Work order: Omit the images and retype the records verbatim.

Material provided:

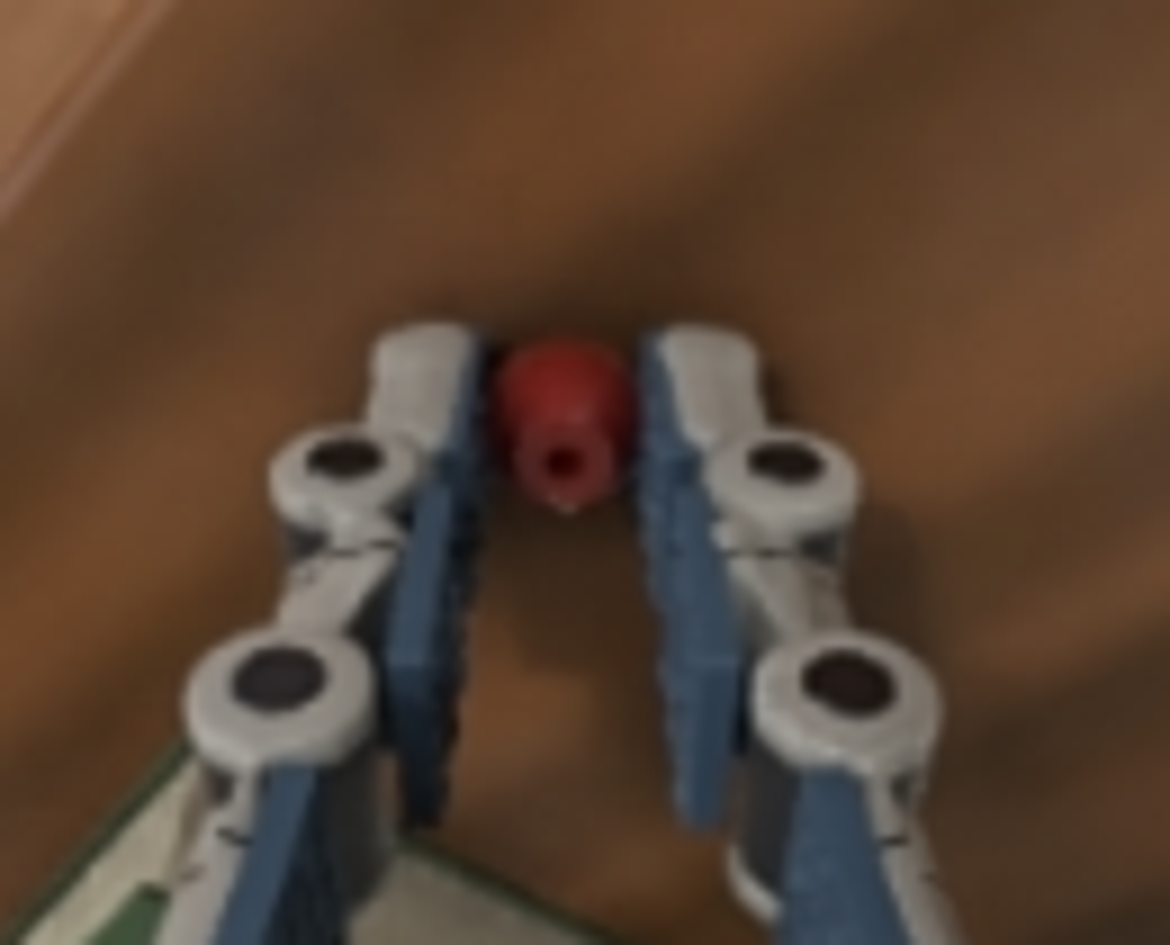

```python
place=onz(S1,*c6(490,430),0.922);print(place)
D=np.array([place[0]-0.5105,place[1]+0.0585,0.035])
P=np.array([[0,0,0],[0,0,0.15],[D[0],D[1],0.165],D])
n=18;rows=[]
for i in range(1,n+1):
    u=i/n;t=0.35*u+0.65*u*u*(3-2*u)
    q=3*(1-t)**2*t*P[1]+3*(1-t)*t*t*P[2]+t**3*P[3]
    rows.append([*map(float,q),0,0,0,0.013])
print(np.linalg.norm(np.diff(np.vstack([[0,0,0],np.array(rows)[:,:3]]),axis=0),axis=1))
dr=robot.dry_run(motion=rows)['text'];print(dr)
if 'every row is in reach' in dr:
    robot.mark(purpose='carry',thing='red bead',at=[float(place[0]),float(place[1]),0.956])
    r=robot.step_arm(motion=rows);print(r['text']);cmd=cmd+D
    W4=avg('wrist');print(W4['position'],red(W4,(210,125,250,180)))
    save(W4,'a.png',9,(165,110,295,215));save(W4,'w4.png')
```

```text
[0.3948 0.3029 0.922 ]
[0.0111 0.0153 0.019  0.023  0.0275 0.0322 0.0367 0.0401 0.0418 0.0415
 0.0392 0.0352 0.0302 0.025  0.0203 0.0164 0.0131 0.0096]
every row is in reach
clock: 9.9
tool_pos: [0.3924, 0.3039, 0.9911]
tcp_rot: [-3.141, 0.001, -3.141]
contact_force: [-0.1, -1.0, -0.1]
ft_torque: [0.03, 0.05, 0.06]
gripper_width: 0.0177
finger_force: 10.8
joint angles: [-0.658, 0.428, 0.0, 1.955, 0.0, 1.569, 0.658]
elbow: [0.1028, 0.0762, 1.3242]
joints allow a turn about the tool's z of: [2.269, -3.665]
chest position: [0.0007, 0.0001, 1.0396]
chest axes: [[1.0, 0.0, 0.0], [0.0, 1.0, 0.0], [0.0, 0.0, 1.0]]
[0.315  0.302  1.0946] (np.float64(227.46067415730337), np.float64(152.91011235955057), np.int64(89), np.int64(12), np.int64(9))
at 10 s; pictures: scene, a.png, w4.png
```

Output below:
```python
place=onz(S1,*c6(490,430),0.922);print(place)
D=np.array([place[0]-0.5105,place[1]+0.0585,0.035])
P=np.array([[0,0,0],[0,0,0.15],[D[0],D[1],0.165],D])
n=18;rows=[]
for i in range(1,n+1):
    u=i/n;t=0.35*u+0.65*u*u*(3-2*u)
    q=3*(1-t)**2*t*P[1]+3*(1-t)*t*t*P[2]+t**3*P[3]
    rows.append([*map(float,q),0,0,0,0.013])
print(np.linalg.norm(np.diff(np.vstack([[0,0,0],np.array(rows)[:,:3]]),axis=0),axis=1))
dr=robot.dry_run(motion=rows)['text'];print(dr)
if 'every row is in reach' in dr:
    robot.mark(purpose='carry',thing='red bead',at=[float(place[0]),float(place[1]),0.956])
    r=robot.step_arm(motion=rows);print(r['text']);cmd=cmd+D
    W4=avg('wrist');print(W4['position'],red(W4,(210,125,250,180)))
    save(W4,'a.png',9,(165,110,295,215));save(W4,'w4.png')
```

```text
[0.3948 0.3029 0.922 ]
[0.0111 0.0153 0.019  0.023  0.0275 0.0322 0.0367 0.0401 0.0418 0.0415
 0.0392 0.0352 0.0302 0.025  0.0203 0.0164 0.0131 0.0096]
every row is in reach
clock: 9.9
tool_pos: [0.3924, 0.3039, 0.9911]
tcp_rot: [-3.141, 0.001, -3.141]
contact_force: [-0.1, -1.0, -0.1]
ft_torque: [0.03, 0.05, 0.06]
gripper_width: 0.0177
finger_force: 10.8
joint angles: [-0.658, 0.428, 0.0, 1.955, 0.0, 1.569, 0.658]
elbow: [0.1028, 0.0762, 1.3242]
joints allow a turn about the tool's z of: [2.269, -3.665]
chest position: [0.0007, 0.0001, 1.0396]
chest axes: [[1.0, 0.0, 0.0], [0.0, 1.0, 0.0], [0.0, 0.0, 1.0]]
[0.315  0.302  1.0946] (np.float64(227.46067415730337), np.float64(152.91011235955057), np.int64(89), np.int64(12), np.int64(9))
at 10 s; pictures: scene, a.png, w4.png
```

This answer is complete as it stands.